Q21 当社は,消費税率の引上げ前から,貸主との間で契約書を締結して,商業施設を賃借しています。賃料については,契約書で「賃料○○円(税込み)」と税込みで定めています。このような場合,消費税率の引上げ後も,当該契約書に記載されている金額と同額の賃料を支払うことは買いたたきに該当するでしょうか。

A 消費税率の引上げ前に貸主(特定供給事業者)と締結した契約書において税込価格で賃料を定めていても,消費税率の引上げ後の賃料(税込み)について,消費税率の引上げ前の賃料(税込み)と同額を支払うことは,合理的な理由がない限り「買いたたき」(消費税転嫁対策特別措置法第3条第1号後段)に該当し,違反となります。

Q22 当社は,消費税率の引上げ前の納入単価(税込み)について,納入業者との間で取り決め,これにより代金を支払っています。
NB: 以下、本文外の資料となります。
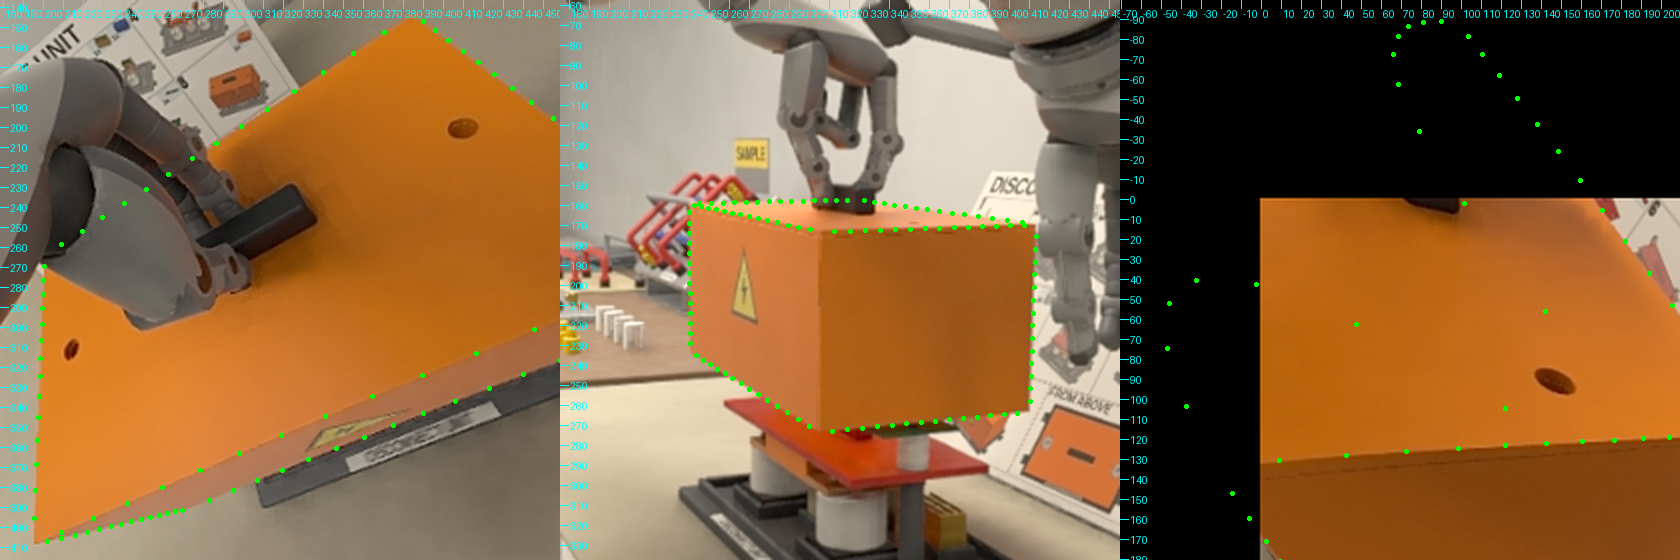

今回の消費税率の引上げに当たり,納入業者からは,納入単価への消費税率の引上げ分の上乗せについて,要請もなければ,交渉の申出もありません。このような場合,消費税率の引上げ後も消費税率の引上げ前に取り決めた納入単価で支払っても問題ないでしょうか。

A 納入業者(特定供給事業者)から,消費税率の引上げ分の上乗せについて要請がない場合,又は交渉の申出がない場合であっても,消費税率の引上げ後も消費税率の引上げ前に取り決めた単価(税込み)を据え置いて支払うことは,合理的な理由がない限り「買いたたき」(消費税転嫁対策特別措置法第3条第1号後段)に該当し,違反となります。